Integrasi data dari berbagai sumber, mulai dari data kependudukan, data pajak, hingga data aset dan kepemilikan, akan dilakukan untuk menciptakan profil penerima yang komprehensif dan akurat. Ini adalah langkah maju menuju manajemen data yang modern.
Tantangan dan Harapan Implementasi DTSEN
Meskipun DTSEN menjanjikan harapan besar untuk perbaikan, implementasinya tidak tanpa tantangan. Koordinasi antarlembaga yang kompleks, ketersediaan infrastruktur teknologi yang merata di daerah, dan sumber daya manusia yang kompeten menjadi kunci utama keberhasilan proyek raksasa ini.
Namun, jika DTSEN berhasil diimplementasikan secara optimal, dampaknya akan sangat signifikan. Efisiensi anggaran pemerintah akan meningkat drastis karena tidak ada lagi dana yang terbuang percuma untuk penerima yang tidak layak.

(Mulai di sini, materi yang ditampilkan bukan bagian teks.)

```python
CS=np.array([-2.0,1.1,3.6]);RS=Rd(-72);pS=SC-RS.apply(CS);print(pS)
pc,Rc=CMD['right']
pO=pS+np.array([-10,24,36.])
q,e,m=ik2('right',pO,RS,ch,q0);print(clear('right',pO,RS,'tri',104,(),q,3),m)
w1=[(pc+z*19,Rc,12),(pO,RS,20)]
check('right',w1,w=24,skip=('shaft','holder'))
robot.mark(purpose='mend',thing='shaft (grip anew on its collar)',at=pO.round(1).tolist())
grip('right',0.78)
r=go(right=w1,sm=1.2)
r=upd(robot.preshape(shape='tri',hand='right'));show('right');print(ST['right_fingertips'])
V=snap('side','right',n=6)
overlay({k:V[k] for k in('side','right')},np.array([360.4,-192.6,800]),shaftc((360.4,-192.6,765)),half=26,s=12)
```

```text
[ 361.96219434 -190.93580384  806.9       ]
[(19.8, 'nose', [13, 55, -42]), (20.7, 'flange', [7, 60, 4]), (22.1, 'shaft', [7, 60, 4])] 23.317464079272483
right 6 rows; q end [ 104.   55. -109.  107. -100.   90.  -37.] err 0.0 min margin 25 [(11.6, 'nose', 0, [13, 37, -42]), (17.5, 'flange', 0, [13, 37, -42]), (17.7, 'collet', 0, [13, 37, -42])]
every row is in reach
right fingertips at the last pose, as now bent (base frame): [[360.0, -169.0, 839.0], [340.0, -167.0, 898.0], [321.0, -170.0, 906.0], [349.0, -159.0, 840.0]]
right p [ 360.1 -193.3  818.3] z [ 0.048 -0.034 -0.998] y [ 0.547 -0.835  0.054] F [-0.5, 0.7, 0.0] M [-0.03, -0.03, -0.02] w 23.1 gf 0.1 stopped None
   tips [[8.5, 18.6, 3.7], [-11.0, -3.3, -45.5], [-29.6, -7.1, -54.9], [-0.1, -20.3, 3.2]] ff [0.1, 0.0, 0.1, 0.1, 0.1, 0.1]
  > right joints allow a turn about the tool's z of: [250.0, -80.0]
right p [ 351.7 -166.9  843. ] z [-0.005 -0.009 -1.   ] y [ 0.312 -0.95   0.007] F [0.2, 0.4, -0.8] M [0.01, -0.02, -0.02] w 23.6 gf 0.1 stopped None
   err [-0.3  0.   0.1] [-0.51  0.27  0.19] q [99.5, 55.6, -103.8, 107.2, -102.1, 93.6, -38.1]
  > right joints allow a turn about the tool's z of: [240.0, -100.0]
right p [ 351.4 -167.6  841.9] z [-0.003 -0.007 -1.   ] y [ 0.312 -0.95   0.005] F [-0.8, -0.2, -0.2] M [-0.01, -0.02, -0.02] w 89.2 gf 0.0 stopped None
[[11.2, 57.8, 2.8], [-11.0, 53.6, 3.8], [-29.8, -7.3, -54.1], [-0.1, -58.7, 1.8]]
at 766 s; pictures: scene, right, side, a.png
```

Lebih dari itu, akurasi data akan mengembalikan kepercayaan publik terhadap program-program bantuan sosial. Bantuan akan sampai kepada mereka yang paling membutuhkan, menciptakan keadilan sosial yang sesungguhnya dan menekan potensi praktik korupsi atau penyimpangan.
Opini Editor: Mengapa Akurasi Data Bansos Begitu Krusial?
Sebagai editor, kami melihat isu akurasi data bansos ini sebagai cerminan komitmen negara terhadap kesejahteraan rakyatnya. Data adalah fondasi utama setiap kebijakan. Jika fondasinya rapuh, maka bangunannya pun akan mudah roboh dan tidak berkelanjutan.
Ketidakakuratan data bukan hanya soal kerugian finansial yang mencapai triliunan rupiah, melainkan juga kerugian moral dan sosial yang lebih dalam. Mereka yang berhak tidak mendapatkan, sementara yang tidak berhak justru menikmati. Ini menciptakan kesenjangan sosial yang tajam dan erosi kepercayaan publik.
Oleh karena itu, langkah Kementerian Sosial untuk membenahi DTSEN adalah upaya yang patut diacungi jempol dan harus didukung penuh oleh semua pihak, dari pusat hingga daerah. Ini adalah investasi jangka panjang untuk masa depan perlindungan sosial Indonesia yang lebih baik dan berkeadilan.
Pada akhirnya, ini bukan sekadar bersih-bersih data, melainkan fondasi untuk mewujudkan cita-cita luhur bangsa: keadilan sosial bagi seluruh rakyat Indonesia yang tercantum dalam Pancasila. Sebuah data yang akurat adalah langkah awal menuju keadilan yang nyata.